In the end, prior to a final vote, all attendees were thrown out of the room as the cafeteria devolved into complete anarchy. They were not allowed to return.
Tensions were high the entire evening. Board member Ted Romo, who opposed the flag resolution, was frequently in conflict with Jurgensen and board member Linda Hurley, who supported it. Romo accused Jurgensen of censorship, then was himself accused by an attendee of acting “above the law.” In another tense moment, Jurgensen tried to prevent the district’s superintendent, Molleen Barnes, from discussing the flag resolution during her report or bringing Sunol Glen’s teachers up to address it.
As individual arguments broke out within the crowd, Jurgensen repeatedly hit the table, saying “this is the board’s meeting” in an attempt to call order.
After the audience was kicked out of the meeting, some supporters of the resolution said they were physically attacked.
During public comment, attendees who opposed the flag ban said that the board was “betraying the public trust” and creating a “potential economic crisis.”
“Gay people don’t have an agenda other than to grow up, have friends, get married, get a job,” said Laura Oka at the meeting. “The pride flag is not a special interest flag, gay people are not a special interest group.”
In the end, the resolution passed 2-1, even as shouts and disorder could still be heard outside the meeting room.
Few would have predicted that one of the first tendrils of the educational culture war that has spread across the country would manifest in the Bay Area in Sunol, a tiny East Bay town of 800 people. But after the board of Sunol Glen Unified School District vote on Tuesday night, some parents say that it has.
“This about them wanting to inflict harm on a group they disapprove of,” said Joel Souza, a parent and filmmaker based in Fremont, of the board resolution. “Another shot in the culture war.”
For years, parents considered Sunol Glen, an elementary school located in a bucolic valley south of Pleasanton, to be a cohesive, tight-knit community. 75% of the approximately 270 students come from out of the district, and at least one such parent, Diana Rohini LaVigne, said she chose the school in large part because of its messaging around diversity and inclusivity. The school even had a social justice committee and supported resolutions surrounding equity and inclusion.
But after the 2022 school board election, which elected an entirely new board, some parents say things quickly changed. According to Rohini LaVigne, there were soon suggestions during school board meetings of creating committees to vet books, among other suggestions that represent current national conservative talking points surrounding education.

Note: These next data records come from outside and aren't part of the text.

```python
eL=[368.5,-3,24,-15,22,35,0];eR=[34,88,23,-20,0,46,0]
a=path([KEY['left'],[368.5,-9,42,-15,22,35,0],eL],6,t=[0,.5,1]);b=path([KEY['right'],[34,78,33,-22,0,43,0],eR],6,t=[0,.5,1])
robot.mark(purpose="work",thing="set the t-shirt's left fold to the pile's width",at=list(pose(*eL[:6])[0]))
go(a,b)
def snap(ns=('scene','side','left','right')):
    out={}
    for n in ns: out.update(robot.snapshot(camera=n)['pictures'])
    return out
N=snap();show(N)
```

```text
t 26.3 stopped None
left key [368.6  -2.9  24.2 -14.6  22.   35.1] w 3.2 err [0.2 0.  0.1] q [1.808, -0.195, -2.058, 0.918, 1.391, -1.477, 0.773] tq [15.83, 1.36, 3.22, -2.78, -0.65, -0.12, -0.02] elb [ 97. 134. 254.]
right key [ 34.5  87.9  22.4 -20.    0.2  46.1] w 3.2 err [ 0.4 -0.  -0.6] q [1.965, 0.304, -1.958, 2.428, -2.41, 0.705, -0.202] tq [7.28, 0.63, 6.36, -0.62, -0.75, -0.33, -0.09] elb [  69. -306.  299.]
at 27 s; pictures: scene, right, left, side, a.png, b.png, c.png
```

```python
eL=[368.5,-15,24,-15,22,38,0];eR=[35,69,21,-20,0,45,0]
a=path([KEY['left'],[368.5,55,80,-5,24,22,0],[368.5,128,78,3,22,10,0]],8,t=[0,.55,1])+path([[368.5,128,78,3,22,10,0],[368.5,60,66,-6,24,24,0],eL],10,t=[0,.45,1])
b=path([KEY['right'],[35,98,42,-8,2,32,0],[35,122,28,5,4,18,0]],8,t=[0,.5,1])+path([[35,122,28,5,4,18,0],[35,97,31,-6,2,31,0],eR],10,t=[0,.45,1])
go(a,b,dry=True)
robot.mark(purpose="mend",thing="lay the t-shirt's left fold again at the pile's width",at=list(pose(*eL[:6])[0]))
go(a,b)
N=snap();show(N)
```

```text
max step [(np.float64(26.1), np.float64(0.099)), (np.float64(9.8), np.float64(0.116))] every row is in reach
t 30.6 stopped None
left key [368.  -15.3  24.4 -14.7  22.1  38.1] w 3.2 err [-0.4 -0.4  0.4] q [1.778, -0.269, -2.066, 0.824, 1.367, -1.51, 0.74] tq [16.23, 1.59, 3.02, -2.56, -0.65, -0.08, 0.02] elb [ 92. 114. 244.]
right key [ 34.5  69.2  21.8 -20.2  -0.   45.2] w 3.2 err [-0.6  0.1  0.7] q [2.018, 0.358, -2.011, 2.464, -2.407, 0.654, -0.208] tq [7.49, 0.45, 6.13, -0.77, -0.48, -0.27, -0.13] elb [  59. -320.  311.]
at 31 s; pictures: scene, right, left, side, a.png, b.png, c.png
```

Then, in June, a Pride flag was ripped off the chain link fence around the school. To protect it, school officials hung the flag on the school’s flagpole along with the California state flag and the American flag.
Soon after, Linda Hurley, one of the three school board members, introduced a resolution that would only allow the school to display “flags required by law”–the California flag and the American flag.
Although the resolution did not specifically mention the Pride flag, parents and community members said they had little doubt who it is targeting.
Beyond concerns about the resolution being a manifestation of bigotry directed at LGBTQ community, a group protected by law in California, some parents said the resolution could have a chilling effect on the enrollment of out-of district students, without whom the school would be unable to function.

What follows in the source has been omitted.